We stood in the kitchen chatting between sips of coffee and bites of cinnamon-sugar toast. Laughing. Joking. Telling stories. Discussing life. Discussing loss. Reminiscing about my mother and how desperately she’s missed.
That’s when the conversation took a slight turn. My dad did the thing he always does before talking about something serious. He makes a sarcastic joke. The kind of joke that makes you chuckle and also hits you in the gut.
There he stood, at my kitchen counter, starting a conversation about when he dies. I don’t like these conversations. In fact, I hate them.
I hate the thought of losing anyone else. I hate the fact that I already know the pain of losing a parent. I hate the reality that this is a conversation that probably needs to happen. Yet, one I desperately wish I could avoid. You’re never ready or excited to plan the life you’ll live after someone you love is gone.
But we’ve all learned a little something since losing my mother. You think there is time. You count on tomorrow. But one day, tomorrow doesn’t come. It’s stolen from you. Then, you sit with words left unsaid and questions left unanswered.

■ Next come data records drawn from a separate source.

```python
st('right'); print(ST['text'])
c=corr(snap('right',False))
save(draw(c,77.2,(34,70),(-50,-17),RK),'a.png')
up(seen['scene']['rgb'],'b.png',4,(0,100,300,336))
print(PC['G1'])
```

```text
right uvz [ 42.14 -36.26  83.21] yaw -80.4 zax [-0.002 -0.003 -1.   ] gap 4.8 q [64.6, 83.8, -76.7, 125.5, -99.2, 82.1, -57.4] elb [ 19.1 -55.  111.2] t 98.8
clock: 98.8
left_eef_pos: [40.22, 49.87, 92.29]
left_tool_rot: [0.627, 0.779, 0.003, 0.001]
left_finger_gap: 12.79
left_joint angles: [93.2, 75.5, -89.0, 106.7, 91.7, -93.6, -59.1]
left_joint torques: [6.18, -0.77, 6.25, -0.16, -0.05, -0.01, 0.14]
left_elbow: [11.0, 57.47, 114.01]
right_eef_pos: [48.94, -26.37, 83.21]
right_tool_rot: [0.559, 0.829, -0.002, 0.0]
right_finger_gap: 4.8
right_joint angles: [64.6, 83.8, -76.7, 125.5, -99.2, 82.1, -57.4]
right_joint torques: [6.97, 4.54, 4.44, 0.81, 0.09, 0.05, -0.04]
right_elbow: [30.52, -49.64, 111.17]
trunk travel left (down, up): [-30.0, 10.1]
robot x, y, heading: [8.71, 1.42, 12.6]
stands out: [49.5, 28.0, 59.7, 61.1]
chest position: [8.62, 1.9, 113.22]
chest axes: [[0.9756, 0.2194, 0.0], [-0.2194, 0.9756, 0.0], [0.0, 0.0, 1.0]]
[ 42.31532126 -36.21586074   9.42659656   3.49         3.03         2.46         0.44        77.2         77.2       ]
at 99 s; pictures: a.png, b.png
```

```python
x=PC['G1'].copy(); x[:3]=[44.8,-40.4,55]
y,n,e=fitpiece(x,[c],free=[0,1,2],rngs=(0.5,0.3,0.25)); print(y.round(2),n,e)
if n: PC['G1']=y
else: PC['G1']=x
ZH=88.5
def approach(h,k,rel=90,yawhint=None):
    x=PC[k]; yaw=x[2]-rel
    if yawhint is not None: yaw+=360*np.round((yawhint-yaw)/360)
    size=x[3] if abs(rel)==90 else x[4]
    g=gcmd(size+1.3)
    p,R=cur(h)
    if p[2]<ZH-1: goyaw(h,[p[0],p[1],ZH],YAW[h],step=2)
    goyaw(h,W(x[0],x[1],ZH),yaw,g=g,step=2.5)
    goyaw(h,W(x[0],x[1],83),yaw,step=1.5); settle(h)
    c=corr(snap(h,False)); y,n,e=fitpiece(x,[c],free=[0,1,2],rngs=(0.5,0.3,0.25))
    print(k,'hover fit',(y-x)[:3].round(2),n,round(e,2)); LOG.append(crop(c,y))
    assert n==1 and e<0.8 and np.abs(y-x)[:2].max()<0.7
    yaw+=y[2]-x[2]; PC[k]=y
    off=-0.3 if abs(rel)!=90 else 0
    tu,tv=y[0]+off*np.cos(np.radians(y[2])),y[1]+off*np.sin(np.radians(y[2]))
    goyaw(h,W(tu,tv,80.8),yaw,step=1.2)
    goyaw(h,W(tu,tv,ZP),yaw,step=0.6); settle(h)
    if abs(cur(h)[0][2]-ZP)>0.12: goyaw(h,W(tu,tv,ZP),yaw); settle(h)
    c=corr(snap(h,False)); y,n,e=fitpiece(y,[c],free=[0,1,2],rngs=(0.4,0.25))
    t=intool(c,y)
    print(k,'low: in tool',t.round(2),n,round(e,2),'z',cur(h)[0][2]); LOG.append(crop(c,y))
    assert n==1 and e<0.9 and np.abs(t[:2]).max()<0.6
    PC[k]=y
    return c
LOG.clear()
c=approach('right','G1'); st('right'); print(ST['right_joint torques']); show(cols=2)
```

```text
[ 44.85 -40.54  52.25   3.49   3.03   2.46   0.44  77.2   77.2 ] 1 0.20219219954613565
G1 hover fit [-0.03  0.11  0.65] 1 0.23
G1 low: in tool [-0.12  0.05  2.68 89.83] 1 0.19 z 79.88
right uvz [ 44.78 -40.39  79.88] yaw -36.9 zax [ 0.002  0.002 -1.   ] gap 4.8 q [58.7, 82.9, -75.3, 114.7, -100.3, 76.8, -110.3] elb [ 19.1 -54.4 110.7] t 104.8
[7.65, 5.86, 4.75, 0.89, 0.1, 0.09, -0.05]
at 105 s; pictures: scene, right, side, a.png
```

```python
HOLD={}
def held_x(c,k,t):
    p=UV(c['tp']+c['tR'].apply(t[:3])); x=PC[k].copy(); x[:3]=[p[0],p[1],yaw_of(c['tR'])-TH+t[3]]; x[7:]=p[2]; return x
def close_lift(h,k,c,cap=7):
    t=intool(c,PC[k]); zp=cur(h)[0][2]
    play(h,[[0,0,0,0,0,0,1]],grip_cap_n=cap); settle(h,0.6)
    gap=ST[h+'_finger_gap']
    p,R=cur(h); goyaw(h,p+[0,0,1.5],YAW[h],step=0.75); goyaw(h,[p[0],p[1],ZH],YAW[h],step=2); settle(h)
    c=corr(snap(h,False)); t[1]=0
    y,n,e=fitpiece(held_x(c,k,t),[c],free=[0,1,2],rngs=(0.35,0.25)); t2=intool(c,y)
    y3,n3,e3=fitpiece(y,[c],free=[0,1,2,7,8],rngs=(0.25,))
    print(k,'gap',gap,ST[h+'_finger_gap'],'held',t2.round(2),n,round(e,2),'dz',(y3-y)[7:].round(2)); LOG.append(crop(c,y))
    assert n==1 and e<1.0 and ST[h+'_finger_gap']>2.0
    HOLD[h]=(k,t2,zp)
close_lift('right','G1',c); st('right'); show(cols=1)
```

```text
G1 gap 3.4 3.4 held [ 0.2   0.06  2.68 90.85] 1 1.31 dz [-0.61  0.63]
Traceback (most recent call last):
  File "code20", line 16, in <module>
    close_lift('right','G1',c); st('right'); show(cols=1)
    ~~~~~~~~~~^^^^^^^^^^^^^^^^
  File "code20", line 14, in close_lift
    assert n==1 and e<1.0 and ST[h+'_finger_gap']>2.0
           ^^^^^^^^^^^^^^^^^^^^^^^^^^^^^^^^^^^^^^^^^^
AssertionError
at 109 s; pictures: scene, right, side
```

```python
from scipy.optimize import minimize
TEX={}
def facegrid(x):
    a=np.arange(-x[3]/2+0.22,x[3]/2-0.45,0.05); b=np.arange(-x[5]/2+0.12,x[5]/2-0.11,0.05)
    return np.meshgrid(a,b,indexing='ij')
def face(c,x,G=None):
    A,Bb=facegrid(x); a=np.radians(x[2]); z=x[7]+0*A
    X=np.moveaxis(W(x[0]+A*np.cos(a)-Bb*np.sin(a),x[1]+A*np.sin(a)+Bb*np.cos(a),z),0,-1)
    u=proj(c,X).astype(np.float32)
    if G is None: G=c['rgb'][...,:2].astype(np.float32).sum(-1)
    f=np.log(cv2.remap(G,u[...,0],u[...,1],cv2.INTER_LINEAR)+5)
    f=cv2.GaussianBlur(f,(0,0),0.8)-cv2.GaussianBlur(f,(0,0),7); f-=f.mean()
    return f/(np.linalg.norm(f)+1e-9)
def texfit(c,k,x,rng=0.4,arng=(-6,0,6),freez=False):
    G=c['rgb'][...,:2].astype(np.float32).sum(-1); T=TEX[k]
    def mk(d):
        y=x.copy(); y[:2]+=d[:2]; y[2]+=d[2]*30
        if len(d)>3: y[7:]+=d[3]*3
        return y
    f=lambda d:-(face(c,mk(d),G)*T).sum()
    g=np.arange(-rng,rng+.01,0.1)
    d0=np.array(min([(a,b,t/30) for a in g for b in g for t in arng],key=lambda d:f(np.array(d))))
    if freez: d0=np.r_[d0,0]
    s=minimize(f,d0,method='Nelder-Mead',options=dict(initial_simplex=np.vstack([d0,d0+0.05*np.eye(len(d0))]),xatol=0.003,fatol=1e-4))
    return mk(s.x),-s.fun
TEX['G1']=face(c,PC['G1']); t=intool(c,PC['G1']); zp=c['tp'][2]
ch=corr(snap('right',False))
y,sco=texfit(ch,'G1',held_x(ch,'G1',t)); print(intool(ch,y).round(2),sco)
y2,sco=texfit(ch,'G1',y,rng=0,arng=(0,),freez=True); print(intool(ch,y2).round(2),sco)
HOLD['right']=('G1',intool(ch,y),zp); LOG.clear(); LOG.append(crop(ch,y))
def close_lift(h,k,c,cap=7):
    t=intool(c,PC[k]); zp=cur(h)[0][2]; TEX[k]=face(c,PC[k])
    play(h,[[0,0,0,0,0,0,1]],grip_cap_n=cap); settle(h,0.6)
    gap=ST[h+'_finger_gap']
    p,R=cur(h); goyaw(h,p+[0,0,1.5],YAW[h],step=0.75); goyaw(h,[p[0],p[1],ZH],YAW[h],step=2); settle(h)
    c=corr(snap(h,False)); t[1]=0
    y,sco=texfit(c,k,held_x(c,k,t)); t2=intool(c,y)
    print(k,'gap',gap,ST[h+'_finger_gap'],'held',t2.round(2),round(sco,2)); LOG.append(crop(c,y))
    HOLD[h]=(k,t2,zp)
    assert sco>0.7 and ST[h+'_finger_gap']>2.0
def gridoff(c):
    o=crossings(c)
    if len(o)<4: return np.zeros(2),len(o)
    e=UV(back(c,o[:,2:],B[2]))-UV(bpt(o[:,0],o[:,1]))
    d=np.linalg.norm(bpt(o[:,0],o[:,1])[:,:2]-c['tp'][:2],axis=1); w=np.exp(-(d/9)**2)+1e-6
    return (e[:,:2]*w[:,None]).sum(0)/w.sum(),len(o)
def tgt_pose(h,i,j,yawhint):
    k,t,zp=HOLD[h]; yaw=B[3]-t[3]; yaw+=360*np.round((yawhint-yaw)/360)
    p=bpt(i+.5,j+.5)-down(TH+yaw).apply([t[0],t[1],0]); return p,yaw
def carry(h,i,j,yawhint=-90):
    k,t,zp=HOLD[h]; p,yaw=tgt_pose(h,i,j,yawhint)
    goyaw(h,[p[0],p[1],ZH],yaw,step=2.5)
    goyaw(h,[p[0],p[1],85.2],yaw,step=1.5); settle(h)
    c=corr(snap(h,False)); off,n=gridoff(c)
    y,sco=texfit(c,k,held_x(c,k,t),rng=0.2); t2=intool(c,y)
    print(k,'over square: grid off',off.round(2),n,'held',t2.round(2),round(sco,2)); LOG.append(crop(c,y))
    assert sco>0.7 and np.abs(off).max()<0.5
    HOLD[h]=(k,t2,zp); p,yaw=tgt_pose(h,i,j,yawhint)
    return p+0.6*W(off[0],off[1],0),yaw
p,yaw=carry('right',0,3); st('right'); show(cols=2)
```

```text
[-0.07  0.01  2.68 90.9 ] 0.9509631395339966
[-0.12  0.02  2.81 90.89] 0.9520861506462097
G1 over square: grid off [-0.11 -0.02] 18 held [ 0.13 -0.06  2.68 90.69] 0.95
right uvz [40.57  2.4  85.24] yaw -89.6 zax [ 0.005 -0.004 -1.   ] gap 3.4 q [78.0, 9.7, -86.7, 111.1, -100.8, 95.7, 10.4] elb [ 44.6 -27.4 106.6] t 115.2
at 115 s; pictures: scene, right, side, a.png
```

Loss changes the way you live. It changes the way you love and it changes the way you listen. So there I stood, in my kitchen, with my father and husband reluctantly listening. I listened to my father’s plan for the day that he is no longer here. I listened to his wishes, his requests, his life goals, and what he hopes to leave behind.
When the conversation started, I wanted to run. I wanted to shut it down. I wanted to change the subject and change the mood. Instead, I let it change me. I listened intently and became intrigued by my father. I learned things about him I never knew. It was like watching someone give their own eulogy. It was inspiring and beautiful. I stopped thinking about what it would mean when I followed through with his wishes, and starting carefully listening to the things that made him smile and light up as he shared his story and requests.
I listened as he talked about music and family and life. It was priceless. It was a serious moment that I didn’t expect, nor necessarily want, but it ended up being one of the few times I can remember listening to my father’s heart and soul.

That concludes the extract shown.